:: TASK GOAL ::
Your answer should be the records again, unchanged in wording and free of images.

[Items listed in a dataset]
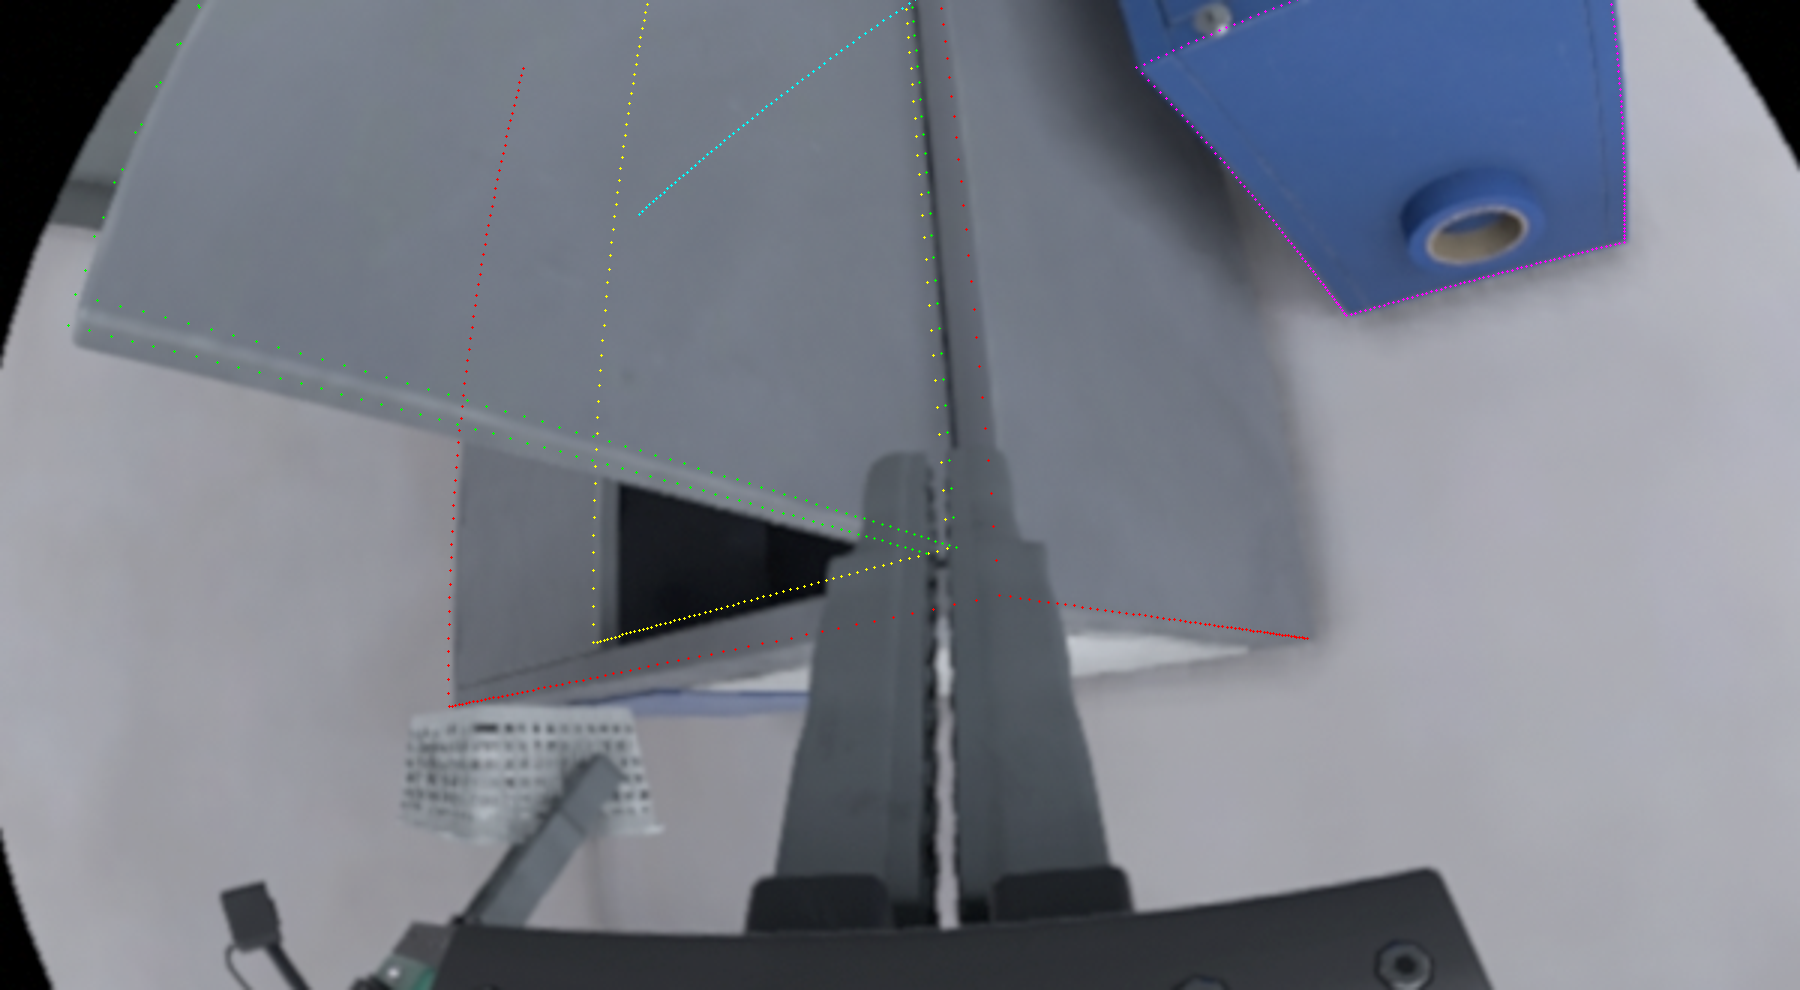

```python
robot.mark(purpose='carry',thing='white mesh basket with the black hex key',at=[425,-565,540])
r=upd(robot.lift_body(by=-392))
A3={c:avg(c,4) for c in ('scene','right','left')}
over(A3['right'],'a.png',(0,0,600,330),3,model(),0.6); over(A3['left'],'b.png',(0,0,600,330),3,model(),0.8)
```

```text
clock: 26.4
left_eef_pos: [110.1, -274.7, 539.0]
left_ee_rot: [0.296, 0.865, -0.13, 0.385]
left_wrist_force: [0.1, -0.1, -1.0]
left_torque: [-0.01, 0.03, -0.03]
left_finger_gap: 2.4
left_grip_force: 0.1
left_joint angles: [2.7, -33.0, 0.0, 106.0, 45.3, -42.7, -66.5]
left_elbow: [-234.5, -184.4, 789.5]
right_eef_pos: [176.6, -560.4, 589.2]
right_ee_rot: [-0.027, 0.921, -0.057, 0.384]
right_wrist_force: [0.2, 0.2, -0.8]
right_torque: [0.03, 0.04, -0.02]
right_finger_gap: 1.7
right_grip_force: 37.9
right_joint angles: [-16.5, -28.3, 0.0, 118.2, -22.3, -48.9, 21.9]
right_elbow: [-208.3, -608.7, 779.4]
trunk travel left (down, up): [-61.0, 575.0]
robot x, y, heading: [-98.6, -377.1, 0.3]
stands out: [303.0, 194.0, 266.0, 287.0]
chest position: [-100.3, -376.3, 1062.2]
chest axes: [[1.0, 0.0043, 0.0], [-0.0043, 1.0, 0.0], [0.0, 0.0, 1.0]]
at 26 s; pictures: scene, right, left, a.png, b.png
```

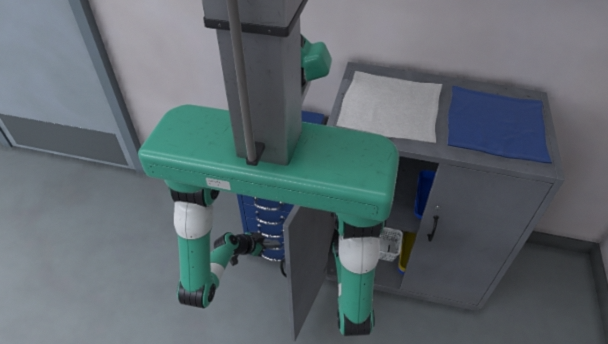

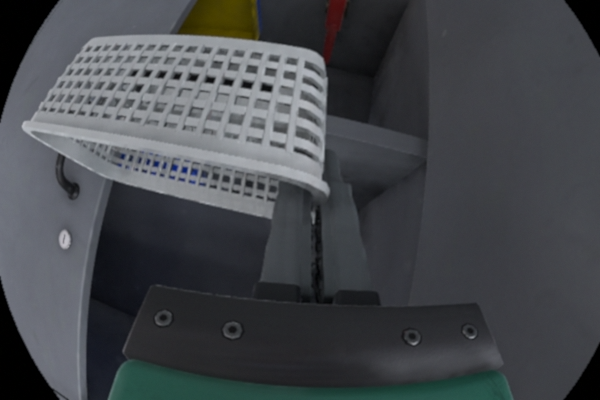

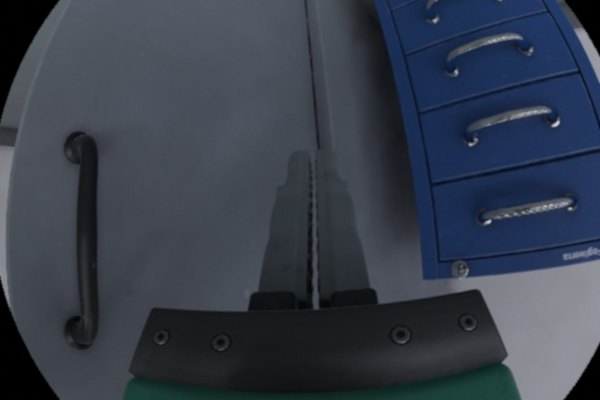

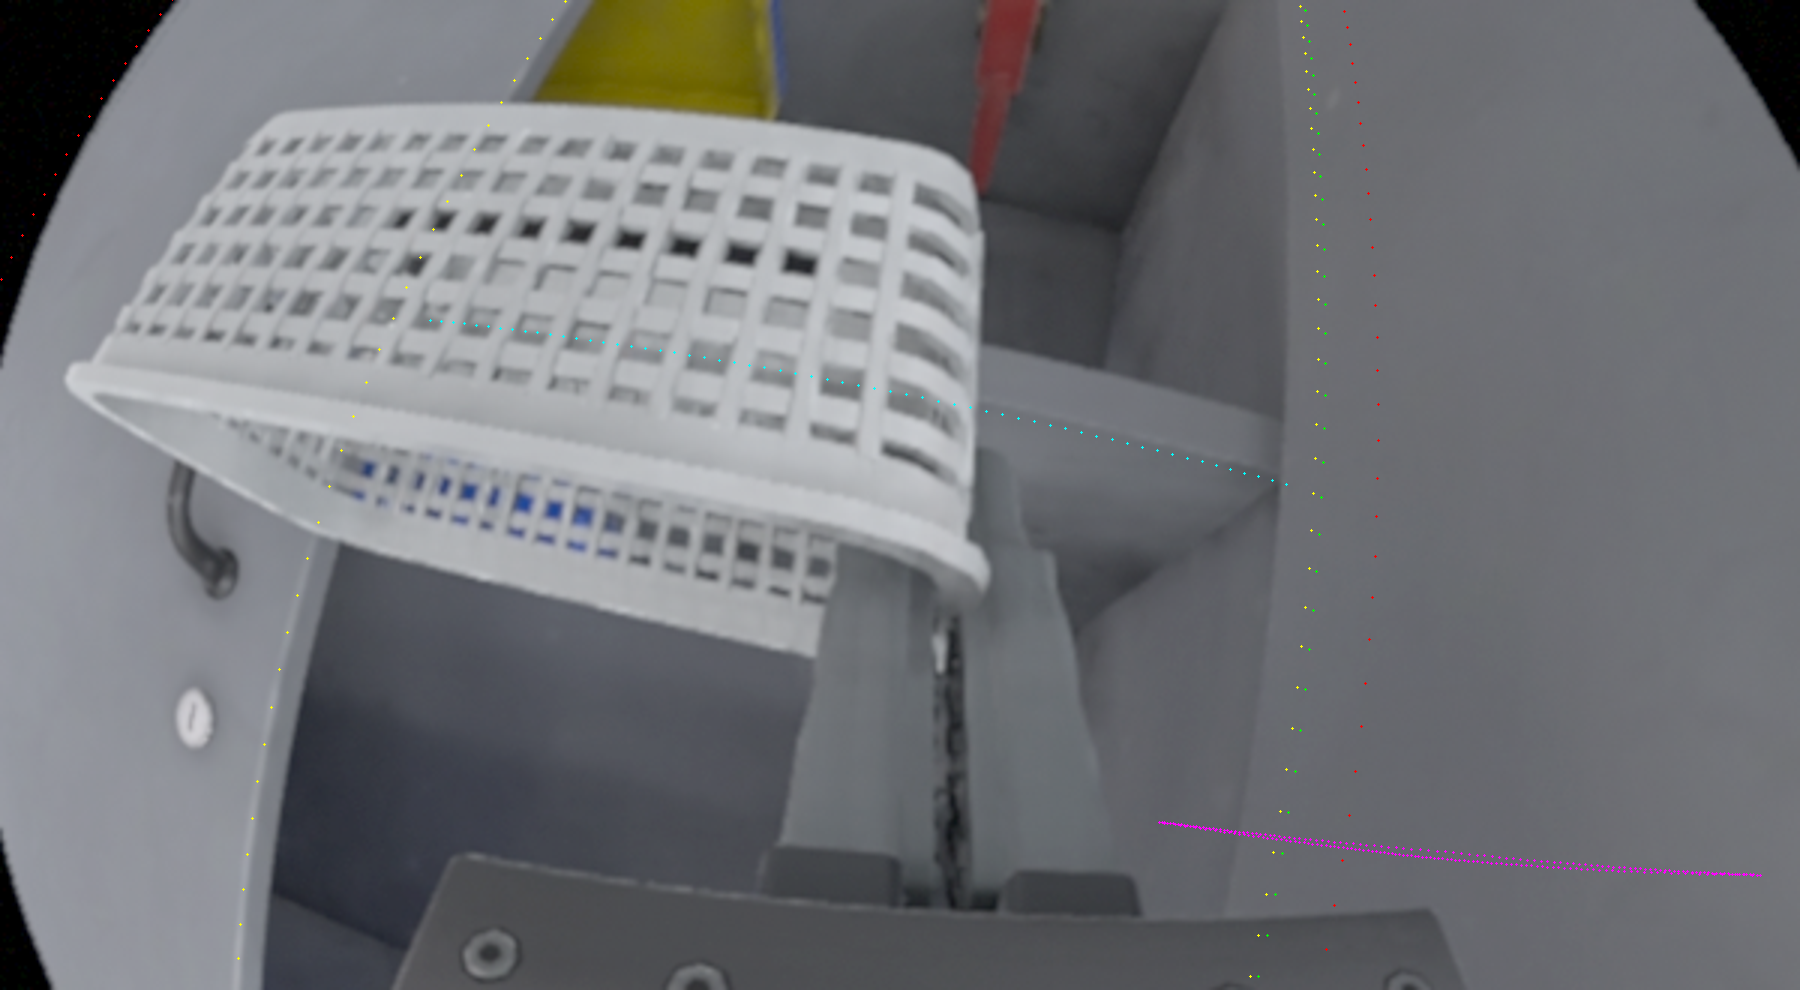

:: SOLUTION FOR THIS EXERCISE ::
```python
robot.mark(purpose='carry',thing='white mesh basket with the black hex key',at=[425,-565,540])
r=upd(robot.lift_body(by=-392))
A3={c:avg(c,4) for c in ('scene','right','left')}
over(A3['right'],'a.png',(0,0,600,330),3,model(),0.6); over(A3['left'],'b.png',(0,0,600,330),3,model(),0.8)
```

```text
clock: 26.4
left_eef_pos: [110.1, -274.7, 539.0]
left_ee_rot: [0.296, 0.865, -0.13, 0.385]
left_wrist_force: [0.1, -0.1, -1.0]
left_torque: [-0.01, 0.03, -0.03]
left_finger_gap: 2.4
left_grip_force: 0.1
left_joint angles: [2.7, -33.0, 0.0, 106.0, 45.3, -42.7, -66.5]
left_elbow: [-234.5, -184.4, 789.5]
right_eef_pos: [176.6, -560.4, 589.2]
right_ee_rot: [-0.027, 0.921, -0.057, 0.384]
right_wrist_force: [0.2, 0.2, -0.8]
right_torque: [0.03, 0.04, -0.02]
right_finger_gap: 1.7
right_grip_force: 37.9
right_joint angles: [-16.5, -28.3, 0.0, 118.2, -22.3, -48.9, 21.9]
right_elbow: [-208.3, -608.7, 779.4]
trunk travel left (down, up): [-61.0, 575.0]
robot x, y, heading: [-98.6, -377.1, 0.3]
stands out: [303.0, 194.0, 266.0, 287.0]
chest position: [-100.3, -376.3, 1062.2]
chest axes: [[1.0, 0.0043, 0.0], [-0.0043, 1.0, 0.0], [0.0, 0.0, 1.0]]
at 26 s; pictures: scene, right, left, a.png, b.png
```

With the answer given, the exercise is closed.